2018 constitue l'année de la révision de la Programmation Pluriannuelle de l'énergie (PPE) pour laquelle une feuille de route de la transition écologique doit être définie. Alors que la PPE s'inscrit dans un décret, les députés cosignataires regrettent que la représentation nationale, le Parlement, ne soit pas réellement saisie au fond pour la rédaction d'une loi face aux enjeux aussi stratégiques que l'avenir énergétique.

Selon eux, la PPE doit être à la hauteur du "Plan climat", en lien avec les engagements de la loi mettant fin à l'exploitation des hydrocarbures en France à l'horizon 2040, ainsi qu'en phase avec le Plan énergétique des bâtiments tout en inspirant la prochaine loi d'orientation des mobilités afin d'assurer la réussite de la transition énergétique. Cela a ainsi résolument tout son intérêt dans un bassin de vie autour du lac du Bourget.

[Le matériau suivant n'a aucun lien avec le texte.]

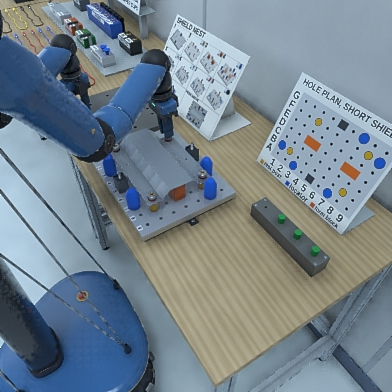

            Typhanie Degois lac du Bourget

Les députés en première ligne

Les députés souhaitent ainsi que le Parlement dans son ensemble et la majorité présidentielle soient en première ligne dans la définition de la politique énergétique à tenir. 

Dans ce cadre, les députés demandent que la PPE fasse l'objet d'une loi programmatique régulière, tous les cinq ans, et non d'un décret gouvernemental. Ils ont aussi proposé une PPE ambitieuse notamment en termes d'actions en matière d'efficacité énergétique, et d'inscrire à l'article 1 de la Constitution la préservation de l'environnement.

Pour les cosignataires, l'enjeu est de répondre à trois impératifs majeurs : lutter contre le réchauffement climatique, fixer une date de réduction de la part du nucléaire à 50% et investir massivement pour réduire les consommations d'énergie et pour accroître les efforts en matière de recherche et de développement.